Autumn Wind

It’s late October, and the leaves are finally changing with the weather. Brilliant collages of yellows, browns, and reds begin to mask the dull pavement as the wind blows them off of their branches.

These and the other ashes of autumn blow on the perpetual wind.  This is ankle-twisting season: a time of year to find yourself looking up at the color of the leaves while your feet narrowly miss rolling over the trees’ debris. Broken twigs, nuts, and the dust of crumbling leaves skip down the street like a rock across a river. Branches and beds of pine needles collect on the shoulder of the road. Acorns tumble down from high branches and hit the ground with a pop.

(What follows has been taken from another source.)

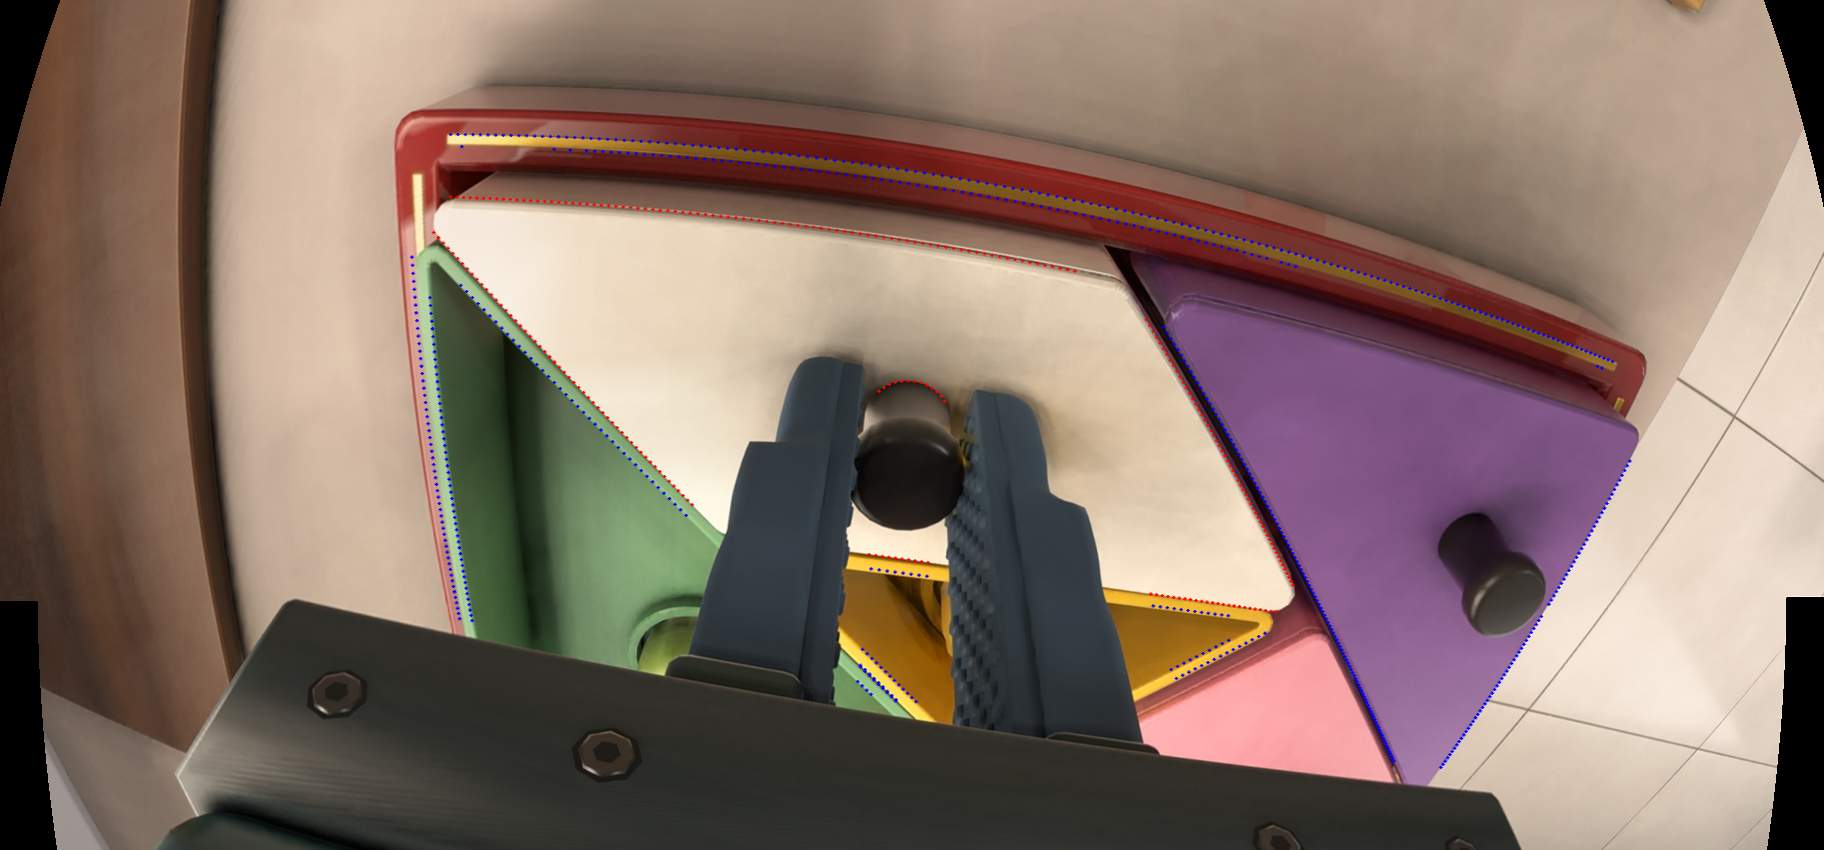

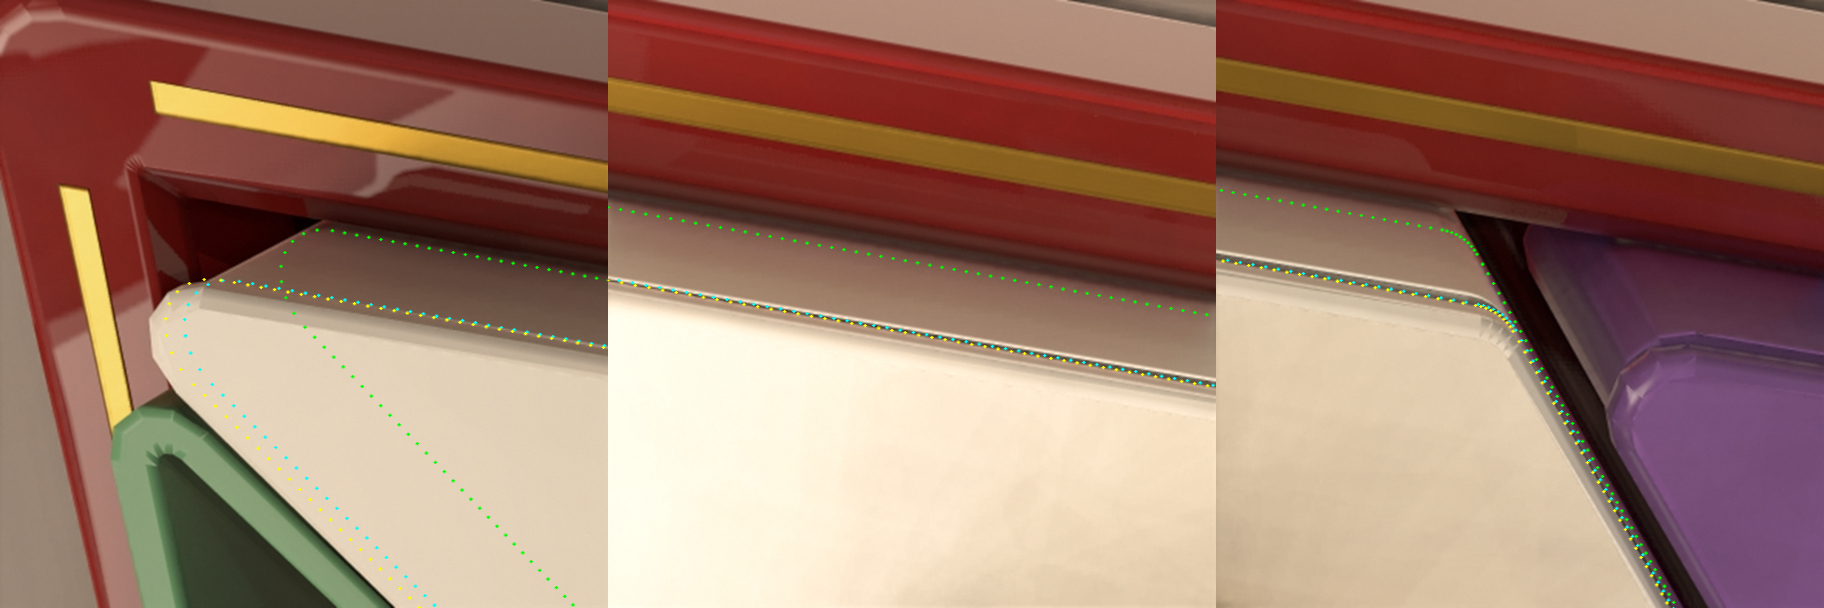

These are the blustery days of autumn. The wind won’t be stopped now. It’s begun its mission: to usher out fall and invite winter to stay. It’s slow work, but it works every year; in time, the autumn wind will blast the trees bare and carry the cold in with it.

Autumn Snow

November thirteenth in St. Louis and already it’s snowed twice and is predicted to snow again later this week. The Farmers’ Almanac says it’s gonna be a “teeth-chattering-cold” winter chock-full of snow, and seeing as the first snowfall in St. Louis doesn’t happen ’til mid-December during average winters, we are well on our way to prove the Almanac right.

The cold came early this year and came blowing in fierce. Just a week ago, the leaves were teetering over the peak of their fall colors. A few trees were still as green as they were in September. Then came the first snowflakes of the season on Thursday. But instead of waking up to a white winter wonderland, we awoke the next morning to a thick layer of leaves. Yellows, reds, and browns covered the ground with the same bulkiness of a blanket of snow, an absolute slathering. Many of the green leaves fell with them. The cold took them all at once. The leaf-drop was so sudden and so thorough that it seemed supernatural, and on Friday two girls walking home from Rosati-Kain looked up at the branches and spoke of a huge, lumbering creature in the trees cracking open a piñata.

The result of this mass falling is an unfamiliar musk hanging around the trees. We’re used to the crisp, bright, earthy smell that comes from crunchy, colored leaves. But walk through any tree-crowded area this week and you’ll notice a sort of damp sweetness kicking up, something like freshly mowed grass. That’s the smell of the leaves that were still green, dying now on the sidewalks instead of on their branches. That funk in the air and snow on the grass and legions of leaves on the ground, now graying-greens mixed with bright yellow, tells anyone who still dared to doubt otherwise that we’ve got an early winter on our hands.